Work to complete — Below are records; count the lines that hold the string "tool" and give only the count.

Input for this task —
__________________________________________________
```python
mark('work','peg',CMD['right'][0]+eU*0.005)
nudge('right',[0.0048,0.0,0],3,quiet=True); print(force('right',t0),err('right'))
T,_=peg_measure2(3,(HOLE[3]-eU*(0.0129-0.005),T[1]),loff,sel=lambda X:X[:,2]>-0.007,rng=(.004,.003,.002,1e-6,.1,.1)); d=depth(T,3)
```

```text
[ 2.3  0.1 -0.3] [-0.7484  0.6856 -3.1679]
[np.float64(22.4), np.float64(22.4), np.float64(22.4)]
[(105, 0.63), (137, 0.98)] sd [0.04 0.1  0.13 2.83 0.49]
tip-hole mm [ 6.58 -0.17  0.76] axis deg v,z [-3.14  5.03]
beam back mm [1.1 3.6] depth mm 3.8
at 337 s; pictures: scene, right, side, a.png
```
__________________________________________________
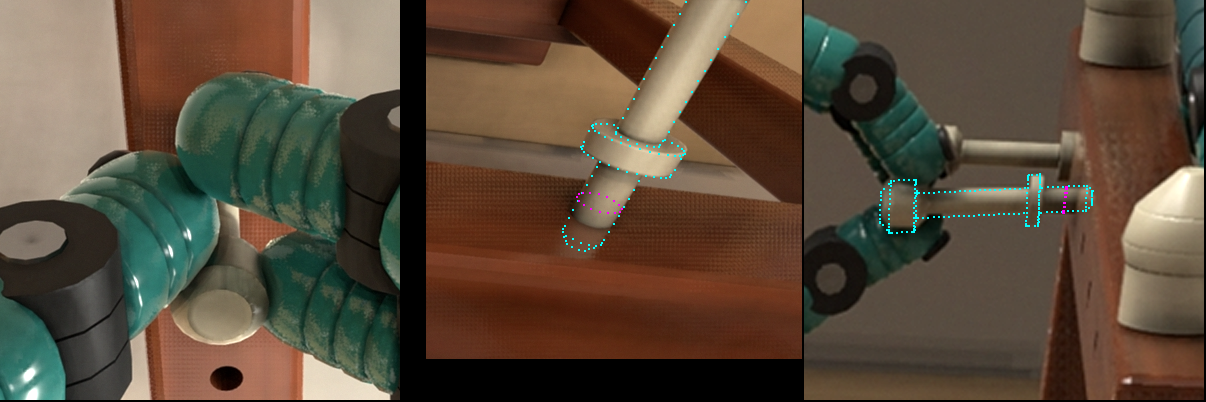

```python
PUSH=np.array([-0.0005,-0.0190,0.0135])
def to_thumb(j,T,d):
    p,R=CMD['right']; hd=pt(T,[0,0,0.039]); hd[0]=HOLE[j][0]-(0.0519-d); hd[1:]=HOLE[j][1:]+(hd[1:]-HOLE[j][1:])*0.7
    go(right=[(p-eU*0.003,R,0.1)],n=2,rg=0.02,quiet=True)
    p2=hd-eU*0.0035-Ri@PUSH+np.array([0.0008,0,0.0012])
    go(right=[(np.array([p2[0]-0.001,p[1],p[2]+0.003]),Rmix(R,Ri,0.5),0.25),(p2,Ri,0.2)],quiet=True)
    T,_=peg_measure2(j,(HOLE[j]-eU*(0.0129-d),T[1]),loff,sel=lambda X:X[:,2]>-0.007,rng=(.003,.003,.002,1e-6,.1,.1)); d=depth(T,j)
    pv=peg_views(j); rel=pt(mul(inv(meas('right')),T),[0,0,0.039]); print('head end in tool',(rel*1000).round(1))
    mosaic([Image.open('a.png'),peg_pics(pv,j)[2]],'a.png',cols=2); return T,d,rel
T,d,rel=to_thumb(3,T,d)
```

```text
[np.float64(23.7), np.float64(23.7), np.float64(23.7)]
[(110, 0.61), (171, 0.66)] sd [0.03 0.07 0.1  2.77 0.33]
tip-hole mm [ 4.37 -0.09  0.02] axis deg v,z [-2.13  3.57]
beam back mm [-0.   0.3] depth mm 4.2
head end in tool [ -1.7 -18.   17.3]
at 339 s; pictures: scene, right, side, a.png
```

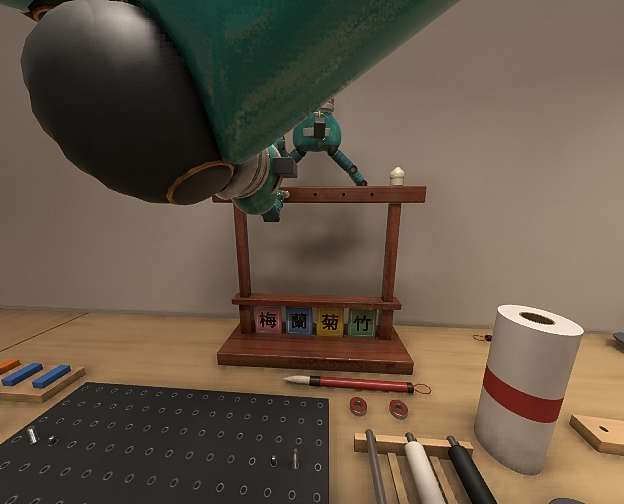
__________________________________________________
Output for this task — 2